Electronic structure of matter at high compression: Isostructural transitions and approach of the Fermi-gas limit

Abstract

This paper is concerned with the effect of atomic-shell structure on the cold pressure of highly compressed matter up to 1 Gbar and above. The method is to compare band-structure calculations based on augmented spherical waves with results of the quantum-statistical model. Elements treated explicitly are Li, He, Be, Al, and K. No indication for anomalies due to pressure ionization is found. However, an oscillatory behavior of cold-pressure curves is systematically obtained due to isostructural electronic transitions.
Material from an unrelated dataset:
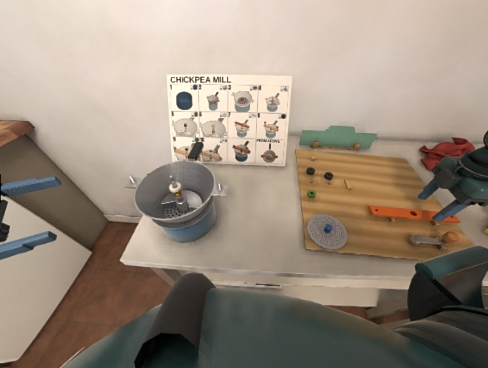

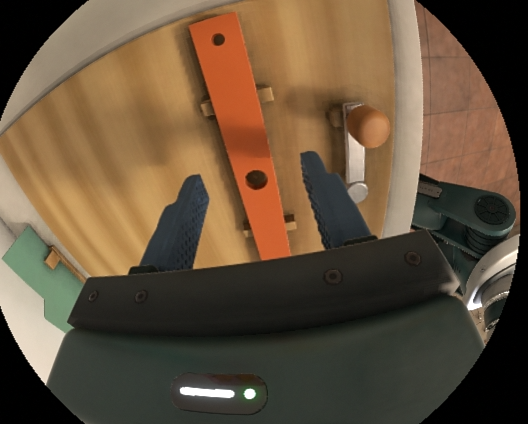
They are traced back to pressure-induced band shifts and electron redistribution from bands of low angular momentum (typically s and p waves) to bands of higher angular momentum (typically d and f waves). The shifts are shown to occur generally when squeezing normal matter with extended atoms into highly degenerate matter. The anomalies are particularly pronounced for alkali metals: Strong pressure flattening is found for Li at fivefold compression and 5–10 Mbar, and very sharply for K somewhat below fivefold compression and 500 kbar. The oscillations are much weaker for Be and Al. Metallization of He is obtained at 12.1 g/${\mathrm{cm}}^3$ and 110 Mbar. For Be, a structural hcp→bcc transition at 2 Mbar is predicted.